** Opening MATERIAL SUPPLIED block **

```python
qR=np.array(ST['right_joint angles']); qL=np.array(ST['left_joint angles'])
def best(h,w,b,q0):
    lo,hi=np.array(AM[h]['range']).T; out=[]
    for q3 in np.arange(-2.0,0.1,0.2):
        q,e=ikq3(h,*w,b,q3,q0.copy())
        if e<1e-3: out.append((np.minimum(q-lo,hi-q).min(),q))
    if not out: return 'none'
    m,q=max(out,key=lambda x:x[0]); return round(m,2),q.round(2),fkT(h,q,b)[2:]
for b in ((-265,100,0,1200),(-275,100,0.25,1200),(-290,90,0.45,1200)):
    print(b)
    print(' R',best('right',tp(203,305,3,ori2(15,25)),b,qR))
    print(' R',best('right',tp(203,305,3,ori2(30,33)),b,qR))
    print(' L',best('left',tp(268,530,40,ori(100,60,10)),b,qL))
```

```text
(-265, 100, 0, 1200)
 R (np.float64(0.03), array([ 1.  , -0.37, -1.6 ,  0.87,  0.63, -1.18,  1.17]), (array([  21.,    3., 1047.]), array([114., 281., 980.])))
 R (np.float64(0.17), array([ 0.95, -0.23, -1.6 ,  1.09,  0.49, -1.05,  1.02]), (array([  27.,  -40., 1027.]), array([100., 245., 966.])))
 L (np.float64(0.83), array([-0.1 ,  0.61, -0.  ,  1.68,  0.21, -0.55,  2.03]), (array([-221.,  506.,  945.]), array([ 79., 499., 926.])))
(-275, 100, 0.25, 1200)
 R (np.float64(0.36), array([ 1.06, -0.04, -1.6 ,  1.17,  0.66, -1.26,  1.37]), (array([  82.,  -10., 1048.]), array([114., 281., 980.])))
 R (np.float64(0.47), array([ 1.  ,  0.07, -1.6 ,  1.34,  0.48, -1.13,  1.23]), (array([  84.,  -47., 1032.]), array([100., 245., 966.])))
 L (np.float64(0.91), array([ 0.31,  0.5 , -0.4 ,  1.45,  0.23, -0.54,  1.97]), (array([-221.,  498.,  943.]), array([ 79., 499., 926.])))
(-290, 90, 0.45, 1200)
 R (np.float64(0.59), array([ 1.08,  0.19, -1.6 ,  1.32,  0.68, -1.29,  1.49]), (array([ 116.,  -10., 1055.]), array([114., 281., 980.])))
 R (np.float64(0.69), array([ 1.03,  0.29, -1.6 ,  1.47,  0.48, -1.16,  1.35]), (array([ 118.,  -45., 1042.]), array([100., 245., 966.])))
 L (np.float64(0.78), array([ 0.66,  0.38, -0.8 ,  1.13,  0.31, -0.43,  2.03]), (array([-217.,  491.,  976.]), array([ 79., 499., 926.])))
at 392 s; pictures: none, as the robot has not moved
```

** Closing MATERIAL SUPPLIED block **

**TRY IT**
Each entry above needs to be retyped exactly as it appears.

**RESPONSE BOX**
```python
qR=np.array(ST['right_joint angles']); qL=np.array(ST['left_joint angles'])
def best(h,w,b,q0):
    lo,hi=np.array(AM[h]['range']).T; out=[]
    for q3 in np.arange(-2.0,0.1,0.2):
        q,e=ikq3(h,*w,b,q3,q0.copy())
        if e<1e-3: out.append((np.minimum(q-lo,hi-q).min(),q))
    if not out: return 'none'
    m,q=max(out,key=lambda x:x[0]); return round(m,2),q.round(2),fkT(h,q,b)[2:]
for b in ((-265,100,0,1200),(-275,100,0.25,1200),(-290,90,0.45,1200)):
    print(b)
    print(' R',best('right',tp(203,305,3,ori2(15,25)),b,qR))
    print(' R',best('right',tp(203,305,3,ori2(30,33)),b,qR))
    print(' L',best('left',tp(268,530,40,ori(100,60,10)),b,qL))
```

```text
(-265, 100, 0, 1200)
 R (np.float64(0.03), array([ 1.  , -0.37, -1.6 ,  0.87,  0.63, -1.18,  1.17]), (array([  21.,    3., 1047.]), array([114., 281., 980.])))
 R (np.float64(0.17), array([ 0.95, -0.23, -1.6 ,  1.09,  0.49, -1.05,  1.02]), (array([  27.,  -40., 1027.]), array([100., 245., 966.])))
 L (np.float64(0.83), array([-0.1 ,  0.61, -0.  ,  1.68,  0.21, -0.55,  2.03]), (array([-221.,  506.,  945.]), array([ 79., 499., 926.])))
(-275, 100, 0.25, 1200)
 R (np.float64(0.36), array([ 1.06, -0.04, -1.6 ,  1.17,  0.66, -1.26,  1.37]), (array([  82.,  -10., 1048.]), array([114., 281., 980.])))
 R (np.float64(0.47), array([ 1.  ,  0.07, -1.6 ,  1.34,  0.48, -1.13,  1.23]), (array([  84.,  -47., 1032.]), array([100., 245., 966.])))
 L (np.float64(0.91), array([ 0.31,  0.5 , -0.4 ,  1.45,  0.23, -0.54,  1.97]), (array([-221.,  498.,  943.]), array([ 79., 499., 926.])))
(-290, 90, 0.45, 1200)
 R (np.float64(0.59), array([ 1.08,  0.19, -1.6 ,  1.32,  0.68, -1.29,  1.49]), (array([ 116.,  -10., 1055.]), array([114., 281., 980.])))
 R (np.float64(0.69), array([ 1.03,  0.29, -1.6 ,  1.47,  0.48, -1.16,  1.35]), (array([ 118.,  -45., 1042.]), array([100., 245., 966.])))
 L (np.float64(0.78), array([ 0.66,  0.38, -0.8 ,  1.13,  0.31, -0.43,  2.03]), (array([-217.,  491.,  976.]), array([ 79., 499., 926.])))
at 392 s; pictures: none, as the robot has not moved
```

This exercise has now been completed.